Luke, among many others, was investigating and researching the claims of the gospel he heard. And what did Luke find? He found that what he had received as the gospel was trustworthy. So much so that he compiled the information and underwent the difficult process of writing down all that he had learned so that he could share it. His purpose was so that Theophilus would have the same confidence in the gospel that Luke did. The gospel is not simply good information. It is good news that calls us to follow a risen Jesus. Luke is not a simple historian. He writes with a purpose to grant confidence in what has been thoroughly investigated. Luke wrote to defend this certainty to his reader.
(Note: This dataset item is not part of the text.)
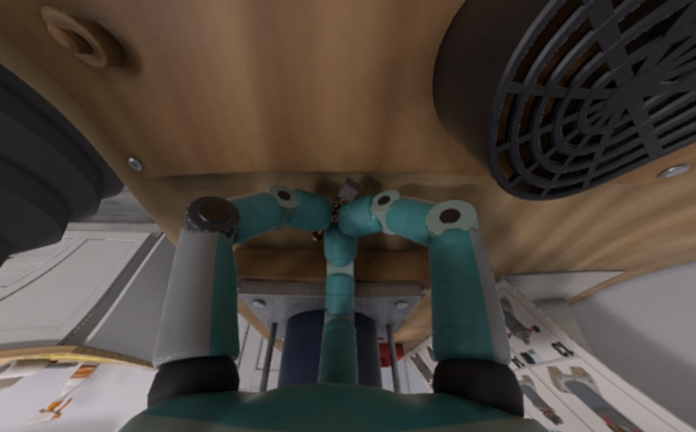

Even in the first century, God had set people about the task of writing to defend the truthfulness of what happened.

Conclusion

So with Luke, we can see the recipient, process, and purpose are all to give us confidence in the things that we believe regarding Jesus. Luke is a great book to build your confidence in what you have already learned. Luke desired to show the importance of the truthfulness of the gospel. It is not a mere story. Jesus really came, taught, died, and rose again. We can have confidence in the truthfulness of God’s word to us. God’s word has the purpose of bringing us life. So read with confidence the good news that Jesus is our Savior and many throughout the ages have gone to great lengths to ensure that we have and can trust that good news.